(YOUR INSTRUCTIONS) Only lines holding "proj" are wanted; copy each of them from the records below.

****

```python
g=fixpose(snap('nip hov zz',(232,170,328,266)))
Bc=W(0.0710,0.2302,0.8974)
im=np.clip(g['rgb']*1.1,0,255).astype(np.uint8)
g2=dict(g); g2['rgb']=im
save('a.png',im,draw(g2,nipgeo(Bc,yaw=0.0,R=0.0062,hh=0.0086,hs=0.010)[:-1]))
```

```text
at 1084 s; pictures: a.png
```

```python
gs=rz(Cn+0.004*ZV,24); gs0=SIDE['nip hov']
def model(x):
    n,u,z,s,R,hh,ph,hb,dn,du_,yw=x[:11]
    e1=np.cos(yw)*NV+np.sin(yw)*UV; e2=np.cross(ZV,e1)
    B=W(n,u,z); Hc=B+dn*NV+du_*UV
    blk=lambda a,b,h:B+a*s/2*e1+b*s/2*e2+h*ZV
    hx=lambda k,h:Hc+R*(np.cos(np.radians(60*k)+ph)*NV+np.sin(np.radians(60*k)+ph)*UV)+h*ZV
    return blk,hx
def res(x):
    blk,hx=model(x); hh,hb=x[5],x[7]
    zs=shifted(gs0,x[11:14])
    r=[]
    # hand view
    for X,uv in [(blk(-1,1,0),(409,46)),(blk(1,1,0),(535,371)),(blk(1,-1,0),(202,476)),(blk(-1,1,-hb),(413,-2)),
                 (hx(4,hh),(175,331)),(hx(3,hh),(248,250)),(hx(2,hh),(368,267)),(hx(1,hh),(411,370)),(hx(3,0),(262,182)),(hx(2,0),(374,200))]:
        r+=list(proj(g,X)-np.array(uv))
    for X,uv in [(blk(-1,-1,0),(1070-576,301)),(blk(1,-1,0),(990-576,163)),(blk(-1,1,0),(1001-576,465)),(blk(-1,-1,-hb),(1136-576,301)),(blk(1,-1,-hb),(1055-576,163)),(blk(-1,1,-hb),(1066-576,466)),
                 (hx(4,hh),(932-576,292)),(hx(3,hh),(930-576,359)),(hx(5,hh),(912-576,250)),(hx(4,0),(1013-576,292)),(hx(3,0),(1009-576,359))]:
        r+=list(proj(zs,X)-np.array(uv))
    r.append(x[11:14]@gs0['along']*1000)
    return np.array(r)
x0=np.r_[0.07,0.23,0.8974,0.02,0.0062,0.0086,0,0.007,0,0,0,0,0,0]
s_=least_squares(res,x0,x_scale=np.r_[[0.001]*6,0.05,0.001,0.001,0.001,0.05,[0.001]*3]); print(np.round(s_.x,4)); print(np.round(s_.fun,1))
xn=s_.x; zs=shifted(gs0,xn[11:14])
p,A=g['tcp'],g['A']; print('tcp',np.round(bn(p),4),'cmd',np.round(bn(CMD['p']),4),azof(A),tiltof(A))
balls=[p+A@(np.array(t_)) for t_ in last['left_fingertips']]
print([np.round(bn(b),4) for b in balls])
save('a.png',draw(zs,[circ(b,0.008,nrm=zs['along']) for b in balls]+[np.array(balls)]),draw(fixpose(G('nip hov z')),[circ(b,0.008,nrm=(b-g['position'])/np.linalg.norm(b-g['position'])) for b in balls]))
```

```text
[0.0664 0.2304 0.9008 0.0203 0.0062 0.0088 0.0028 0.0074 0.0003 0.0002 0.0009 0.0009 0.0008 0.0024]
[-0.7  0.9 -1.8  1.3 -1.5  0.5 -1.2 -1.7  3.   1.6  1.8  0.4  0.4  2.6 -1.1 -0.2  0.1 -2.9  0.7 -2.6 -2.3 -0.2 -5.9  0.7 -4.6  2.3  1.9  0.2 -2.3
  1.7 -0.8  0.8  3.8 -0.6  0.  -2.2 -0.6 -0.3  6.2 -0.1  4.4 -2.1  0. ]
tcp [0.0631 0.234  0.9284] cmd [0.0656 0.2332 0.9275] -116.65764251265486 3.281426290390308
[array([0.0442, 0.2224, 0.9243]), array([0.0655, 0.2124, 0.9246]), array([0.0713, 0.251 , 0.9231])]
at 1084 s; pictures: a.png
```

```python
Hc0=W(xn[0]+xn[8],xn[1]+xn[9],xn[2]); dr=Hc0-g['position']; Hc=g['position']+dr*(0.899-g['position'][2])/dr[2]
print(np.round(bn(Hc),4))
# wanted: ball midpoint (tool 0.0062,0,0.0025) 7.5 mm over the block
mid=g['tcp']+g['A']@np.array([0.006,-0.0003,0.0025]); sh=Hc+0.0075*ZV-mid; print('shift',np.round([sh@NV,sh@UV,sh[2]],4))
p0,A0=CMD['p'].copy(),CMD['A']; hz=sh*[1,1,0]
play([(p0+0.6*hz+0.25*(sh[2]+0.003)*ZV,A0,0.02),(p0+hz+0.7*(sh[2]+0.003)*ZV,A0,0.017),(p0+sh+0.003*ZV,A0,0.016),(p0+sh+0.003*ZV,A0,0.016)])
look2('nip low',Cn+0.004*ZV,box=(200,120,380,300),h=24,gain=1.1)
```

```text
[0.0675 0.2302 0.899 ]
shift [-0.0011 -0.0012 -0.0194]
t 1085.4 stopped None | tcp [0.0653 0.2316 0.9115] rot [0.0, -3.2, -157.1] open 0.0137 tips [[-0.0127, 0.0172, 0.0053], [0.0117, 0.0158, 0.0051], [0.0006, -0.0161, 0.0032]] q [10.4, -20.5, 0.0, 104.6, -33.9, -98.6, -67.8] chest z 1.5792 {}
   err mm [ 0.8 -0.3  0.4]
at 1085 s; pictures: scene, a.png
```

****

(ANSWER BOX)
        r+=list(proj(g,X)-np.array(uv))
        r+=list(proj(zs,X)-np.array(uv))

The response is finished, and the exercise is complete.